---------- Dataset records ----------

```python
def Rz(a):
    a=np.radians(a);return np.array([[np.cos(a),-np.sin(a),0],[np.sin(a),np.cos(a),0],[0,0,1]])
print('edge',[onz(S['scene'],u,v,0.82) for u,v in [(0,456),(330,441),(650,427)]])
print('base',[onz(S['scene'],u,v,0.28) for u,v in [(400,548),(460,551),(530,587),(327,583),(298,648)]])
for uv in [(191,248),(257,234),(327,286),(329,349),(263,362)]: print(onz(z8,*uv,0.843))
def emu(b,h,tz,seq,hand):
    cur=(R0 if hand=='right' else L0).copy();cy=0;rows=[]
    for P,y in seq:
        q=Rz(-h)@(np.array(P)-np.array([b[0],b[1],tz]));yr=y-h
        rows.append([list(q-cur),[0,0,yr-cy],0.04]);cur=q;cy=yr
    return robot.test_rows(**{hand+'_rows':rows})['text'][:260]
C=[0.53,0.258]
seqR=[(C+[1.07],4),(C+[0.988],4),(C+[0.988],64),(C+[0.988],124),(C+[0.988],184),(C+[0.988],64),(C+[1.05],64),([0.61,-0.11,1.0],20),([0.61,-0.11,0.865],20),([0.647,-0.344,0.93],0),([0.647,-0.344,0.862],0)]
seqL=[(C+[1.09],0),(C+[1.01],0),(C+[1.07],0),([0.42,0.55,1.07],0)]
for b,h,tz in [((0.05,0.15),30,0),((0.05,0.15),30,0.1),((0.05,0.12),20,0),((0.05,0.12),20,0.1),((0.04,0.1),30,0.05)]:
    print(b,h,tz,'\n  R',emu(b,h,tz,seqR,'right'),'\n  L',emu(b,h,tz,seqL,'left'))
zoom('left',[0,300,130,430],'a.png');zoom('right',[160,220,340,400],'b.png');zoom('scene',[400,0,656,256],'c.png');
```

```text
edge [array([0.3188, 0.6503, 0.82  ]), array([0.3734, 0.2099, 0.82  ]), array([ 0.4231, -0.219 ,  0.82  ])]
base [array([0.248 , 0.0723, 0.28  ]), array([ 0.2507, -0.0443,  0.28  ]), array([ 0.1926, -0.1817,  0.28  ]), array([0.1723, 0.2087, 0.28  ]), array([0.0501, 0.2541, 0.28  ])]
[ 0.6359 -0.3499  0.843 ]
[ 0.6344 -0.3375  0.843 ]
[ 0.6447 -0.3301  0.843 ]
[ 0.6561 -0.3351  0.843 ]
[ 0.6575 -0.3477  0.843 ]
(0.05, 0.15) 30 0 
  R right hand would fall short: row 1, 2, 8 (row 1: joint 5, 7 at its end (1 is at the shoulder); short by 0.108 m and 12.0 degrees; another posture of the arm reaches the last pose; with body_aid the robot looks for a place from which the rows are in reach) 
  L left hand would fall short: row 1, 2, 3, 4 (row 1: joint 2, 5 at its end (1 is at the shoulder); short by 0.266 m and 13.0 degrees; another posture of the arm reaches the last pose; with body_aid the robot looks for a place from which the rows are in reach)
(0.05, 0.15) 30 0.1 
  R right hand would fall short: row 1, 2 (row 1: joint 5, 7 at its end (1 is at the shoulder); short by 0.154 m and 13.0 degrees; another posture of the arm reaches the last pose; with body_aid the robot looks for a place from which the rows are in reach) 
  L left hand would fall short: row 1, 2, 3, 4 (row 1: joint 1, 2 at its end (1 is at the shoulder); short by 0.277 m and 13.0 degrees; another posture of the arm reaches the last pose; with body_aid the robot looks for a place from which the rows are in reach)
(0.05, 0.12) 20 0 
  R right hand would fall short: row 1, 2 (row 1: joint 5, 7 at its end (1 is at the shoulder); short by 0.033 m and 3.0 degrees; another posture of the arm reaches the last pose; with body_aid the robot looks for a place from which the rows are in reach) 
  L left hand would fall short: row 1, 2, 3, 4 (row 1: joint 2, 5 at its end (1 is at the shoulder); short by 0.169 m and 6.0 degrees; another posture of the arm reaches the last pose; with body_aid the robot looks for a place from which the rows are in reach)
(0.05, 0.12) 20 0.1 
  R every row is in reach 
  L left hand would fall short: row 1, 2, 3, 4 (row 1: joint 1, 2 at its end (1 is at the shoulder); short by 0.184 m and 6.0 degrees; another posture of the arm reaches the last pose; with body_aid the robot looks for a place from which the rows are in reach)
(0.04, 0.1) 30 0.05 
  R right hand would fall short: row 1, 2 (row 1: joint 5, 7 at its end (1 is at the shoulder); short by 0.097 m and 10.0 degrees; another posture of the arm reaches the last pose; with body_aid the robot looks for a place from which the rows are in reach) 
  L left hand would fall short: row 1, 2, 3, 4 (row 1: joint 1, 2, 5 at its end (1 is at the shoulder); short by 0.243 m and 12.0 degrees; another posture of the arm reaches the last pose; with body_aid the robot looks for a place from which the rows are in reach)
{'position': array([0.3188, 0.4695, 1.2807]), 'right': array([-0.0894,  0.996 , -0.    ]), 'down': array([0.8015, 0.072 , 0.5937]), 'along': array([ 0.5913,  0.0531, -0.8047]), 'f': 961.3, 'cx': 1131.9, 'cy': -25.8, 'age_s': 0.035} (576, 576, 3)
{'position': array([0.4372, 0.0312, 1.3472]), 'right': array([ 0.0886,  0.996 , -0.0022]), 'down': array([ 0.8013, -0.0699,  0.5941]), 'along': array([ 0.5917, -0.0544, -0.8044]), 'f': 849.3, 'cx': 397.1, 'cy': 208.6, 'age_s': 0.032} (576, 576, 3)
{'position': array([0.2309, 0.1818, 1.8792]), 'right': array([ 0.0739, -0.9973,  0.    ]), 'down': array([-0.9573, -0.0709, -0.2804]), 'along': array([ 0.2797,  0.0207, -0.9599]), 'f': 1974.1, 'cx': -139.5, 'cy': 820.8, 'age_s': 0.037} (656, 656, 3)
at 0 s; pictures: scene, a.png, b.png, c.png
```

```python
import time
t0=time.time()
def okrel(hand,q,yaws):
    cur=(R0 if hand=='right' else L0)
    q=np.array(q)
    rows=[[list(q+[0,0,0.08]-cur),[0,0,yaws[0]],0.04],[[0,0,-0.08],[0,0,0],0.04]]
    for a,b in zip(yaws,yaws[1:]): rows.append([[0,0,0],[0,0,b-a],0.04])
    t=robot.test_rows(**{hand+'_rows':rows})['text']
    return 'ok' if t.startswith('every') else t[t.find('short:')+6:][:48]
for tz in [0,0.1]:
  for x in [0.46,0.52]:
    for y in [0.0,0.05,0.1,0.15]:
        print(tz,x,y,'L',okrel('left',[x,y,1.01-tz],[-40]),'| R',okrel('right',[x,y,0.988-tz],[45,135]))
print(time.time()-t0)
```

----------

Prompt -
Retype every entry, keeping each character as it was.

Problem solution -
```python
def Rz(a):
    a=np.radians(a);return np.array([[np.cos(a),-np.sin(a),0],[np.sin(a),np.cos(a),0],[0,0,1]])
print('edge',[onz(S['scene'],u,v,0.82) for u,v in [(0,456),(330,441),(650,427)]])
print('base',[onz(S['scene'],u,v,0.28) for u,v in [(400,548),(460,551),(530,587),(327,583),(298,648)]])
for uv in [(191,248),(257,234),(327,286),(329,349),(263,362)]: print(onz(z8,*uv,0.843))
def emu(b,h,tz,seq,hand):
    cur=(R0 if hand=='right' else L0).copy();cy=0;rows=[]
    for P,y in seq:
        q=Rz(-h)@(np.array(P)-np.array([b[0],b[1],tz]));yr=y-h
        rows.append([list(q-cur),[0,0,yr-cy],0.04]);cur=q;cy=yr
    return robot.test_rows(**{hand+'_rows':rows})['text'][:260]
C=[0.53,0.258]
seqR=[(C+[1.07],4),(C+[0.988],4),(C+[0.988],64),(C+[0.988],124),(C+[0.988],184),(C+[0.988],64),(C+[1.05],64),([0.61,-0.11,1.0],20),([0.61,-0.11,0.865],20),([0.647,-0.344,0.93],0),([0.647,-0.344,0.862],0)]
seqL=[(C+[1.09],0),(C+[1.01],0),(C+[1.07],0),([0.42,0.55,1.07],0)]
for b,h,tz in [((0.05,0.15),30,0),((0.05,0.15),30,0.1),((0.05,0.12),20,0),((0.05,0.12),20,0.1),((0.04,0.1),30,0.05)]:
    print(b,h,tz,'\n  R',emu(b,h,tz,seqR,'right'),'\n  L',emu(b,h,tz,seqL,'left'))
zoom('left',[0,300,130,430],'a.png');zoom('right',[160,220,340,400],'b.png');zoom('scene',[400,0,656,256],'c.png');
```

```text
edge [array([0.3188, 0.6503, 0.82  ]), array([0.3734, 0.2099, 0.82  ]), array([ 0.4231, -0.219 ,  0.82  ])]
base [array([0.248 , 0.0723, 0.28  ]), array([ 0.2507, -0.0443,  0.28  ]), array([ 0.1926, -0.1817,  0.28  ]), array([0.1723, 0.2087, 0.28  ]), array([0.0501, 0.2541, 0.28  ])]
[ 0.6359 -0.3499  0.843 ]
[ 0.6344 -0.3375  0.843 ]
[ 0.6447 -0.3301  0.843 ]
[ 0.6561 -0.3351  0.843 ]
[ 0.6575 -0.3477  0.843 ]
(0.05, 0.15) 30 0 
  R right hand would fall short: row 1, 2, 8 (row 1: joint 5, 7 at its end (1 is at the shoulder); short by 0.108 m and 12.0 degrees; another posture of the arm reaches the last pose; with body_aid the robot looks for a place from which the rows are in reach) 
  L left hand would fall short: row 1, 2, 3, 4 (row 1: joint 2, 5 at its end (1 is at the shoulder); short by 0.266 m and 13.0 degrees; another posture of the arm reaches the last pose; with body_aid the robot looks for a place from which the rows are in reach)
(0.05, 0.15) 30 0.1 
  R right hand would fall short: row 1, 2 (row 1: joint 5, 7 at its end (1 is at the shoulder); short by 0.154 m and 13.0 degrees; another posture of the arm reaches the last pose; with body_aid the robot looks for a place from which the rows are in reach) 
  L left hand would fall short: row 1, 2, 3, 4 (row 1: joint 1, 2 at its end (1 is at the shoulder); short by 0.277 m and 13.0 degrees; another posture of the arm reaches the last pose; with body_aid the robot looks for a place from which the rows are in reach)
(0.05, 0.12) 20 0 
  R right hand would fall short: row 1, 2 (row 1: joint 5, 7 at its end (1 is at the shoulder); short by 0.033 m and 3.0 degrees; another posture of the arm reaches the last pose; with body_aid the robot looks for a place from which the rows are in reach) 
  L left hand would fall short: row 1, 2, 3, 4 (row 1: joint 2, 5 at its end (1 is at the shoulder); short by 0.169 m and 6.0 degrees; another posture of the arm reaches the last pose; with body_aid the robot looks for a place from which the rows are in reach)
(0.05, 0.12) 20 0.1 
  R every row is in reach 
  L left hand would fall short: row 1, 2, 3, 4 (row 1: joint 1, 2 at its end (1 is at the shoulder); short by 0.184 m and 6.0 degrees; another posture of the arm reaches the last pose; with body_aid the robot looks for a place from which the rows are in reach)
(0.04, 0.1) 30 0.05 
  R right hand would fall short: row 1, 2 (row 1: joint 5, 7 at its end (1 is at the shoulder); short by 0.097 m and 10.0 degrees; another posture of the arm reaches the last pose; with body_aid the robot looks for a place from which the rows are in reach) 
  L left hand would fall short: row 1, 2, 3, 4 (row 1: joint 1, 2, 5 at its end (1 is at the shoulder); short by 0.243 m and 12.0 degrees; another posture of the arm reaches the last pose; with body_aid the robot looks for a place from which the rows are in reach)
{'position': array([0.3188, 0.4695, 1.2807]), 'right': array([-0.0894,  0.996 , -0.    ]), 'down': array([0.8015, 0.072 , 0.5937]), 'along': array([ 0.5913,  0.0531, -0.8047]), 'f': 961.3, 'cx': 1131.9, 'cy': -25.8, 'age_s': 0.035} (576, 576, 3)
{'position': array([0.4372, 0.0312, 1.3472]), 'right': array([ 0.0886,  0.996 , -0.0022]), 'down': array([ 0.8013, -0.0699,  0.5941]), 'along': array([ 0.5917, -0.0544, -0.8044]), 'f': 849.3, 'cx': 397.1, 'cy': 208.6, 'age_s': 0.032} (576, 576, 3)
{'position': array([0.2309, 0.1818, 1.8792]), 'right': array([ 0.0739, -0.9973,  0.    ]), 'down': array([-0.9573, -0.0709, -0.2804]), 'along': array([ 0.2797,  0.0207, -0.9599]), 'f': 1974.1, 'cx': -139.5, 'cy': 820.8, 'age_s': 0.037} (656, 656, 3)
at 0 s; pictures: scene, a.png, b.png, c.png
```

```python
import time
t0=time.time()
def okrel(hand,q,yaws):
    cur=(R0 if hand=='right' else L0)
    q=np.array(q)
    rows=[[list(q+[0,0,0.08]-cur),[0,0,yaws[0]],0.04],[[0,0,-0.08],[0,0,0],0.04]]
    for a,b in zip(yaws,yaws[1:]): rows.append([[0,0,0],[0,0,b-a],0.04])
    t=robot.test_rows(**{hand+'_rows':rows})['text']
    return 'ok' if t.startswith('every') else t[t.find('short:')+6:][:48]
for tz in [0,0.1]:
  for x in [0.46,0.52]:
    for y in [0.0,0.05,0.1,0.15]:
        print(tz,x,y,'L',okrel('left',[x,y,1.01-tz],[-40]),'| R',okrel('right',[x,y,0.988-tz],[45,135]))
print(time.time()-t0)
```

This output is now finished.